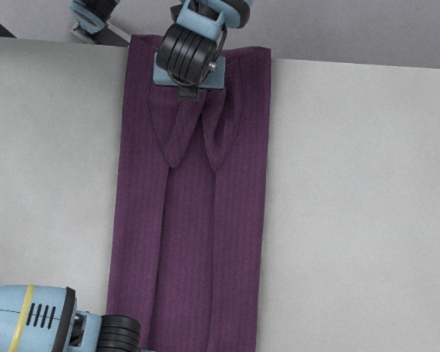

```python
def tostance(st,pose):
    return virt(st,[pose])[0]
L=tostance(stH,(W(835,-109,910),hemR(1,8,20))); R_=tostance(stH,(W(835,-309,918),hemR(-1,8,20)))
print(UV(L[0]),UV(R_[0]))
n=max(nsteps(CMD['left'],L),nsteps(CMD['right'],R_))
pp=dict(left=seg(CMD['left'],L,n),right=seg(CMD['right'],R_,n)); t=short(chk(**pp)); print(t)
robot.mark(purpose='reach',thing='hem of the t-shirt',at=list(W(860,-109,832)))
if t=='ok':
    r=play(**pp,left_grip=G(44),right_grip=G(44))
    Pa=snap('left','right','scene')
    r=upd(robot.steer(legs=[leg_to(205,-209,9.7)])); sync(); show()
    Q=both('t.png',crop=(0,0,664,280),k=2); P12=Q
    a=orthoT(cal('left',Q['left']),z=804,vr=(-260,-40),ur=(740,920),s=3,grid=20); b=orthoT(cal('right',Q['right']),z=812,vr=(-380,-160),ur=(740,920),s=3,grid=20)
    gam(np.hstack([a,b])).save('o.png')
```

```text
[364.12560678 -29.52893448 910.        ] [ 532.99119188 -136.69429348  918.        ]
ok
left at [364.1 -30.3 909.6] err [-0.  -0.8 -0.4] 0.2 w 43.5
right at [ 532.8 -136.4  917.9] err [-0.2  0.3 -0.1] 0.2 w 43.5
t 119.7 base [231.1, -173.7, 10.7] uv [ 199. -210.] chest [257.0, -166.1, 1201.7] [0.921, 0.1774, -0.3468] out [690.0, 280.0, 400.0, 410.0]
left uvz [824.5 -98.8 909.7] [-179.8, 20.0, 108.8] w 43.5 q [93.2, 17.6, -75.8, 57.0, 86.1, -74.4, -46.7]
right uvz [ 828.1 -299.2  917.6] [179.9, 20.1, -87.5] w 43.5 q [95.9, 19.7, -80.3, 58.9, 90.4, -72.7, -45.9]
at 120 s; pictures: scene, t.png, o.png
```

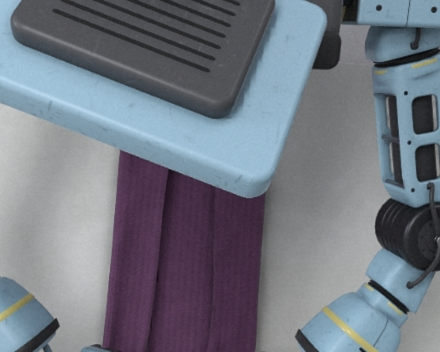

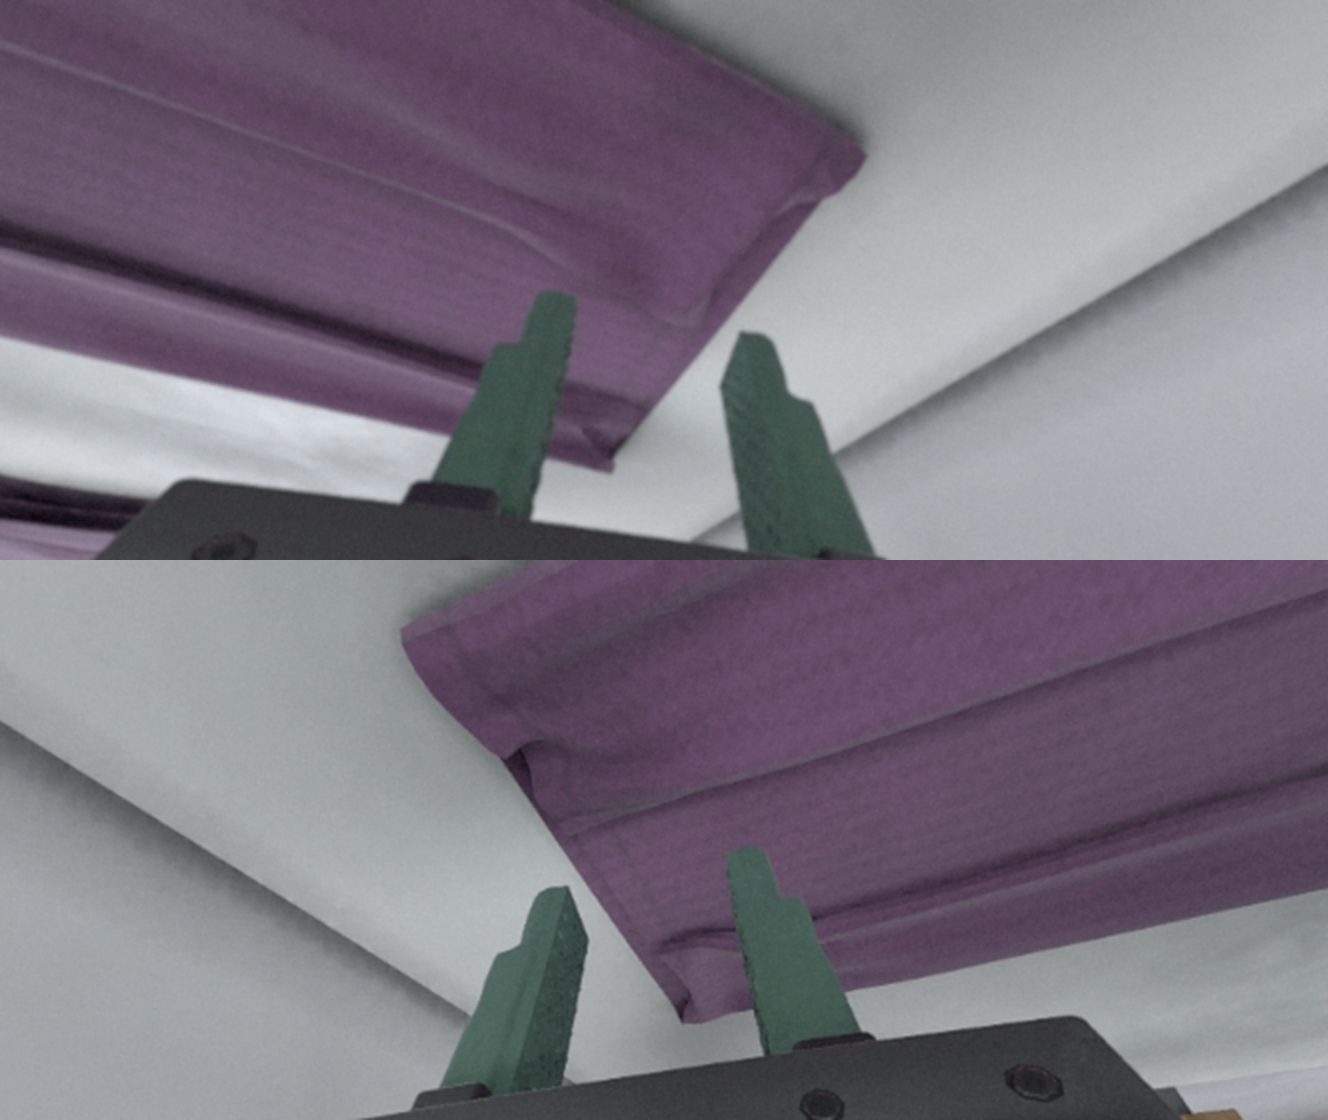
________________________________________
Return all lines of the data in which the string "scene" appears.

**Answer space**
    Pa=snap('left','right','scene')
at 120 s; pictures: scene, t.png, o.png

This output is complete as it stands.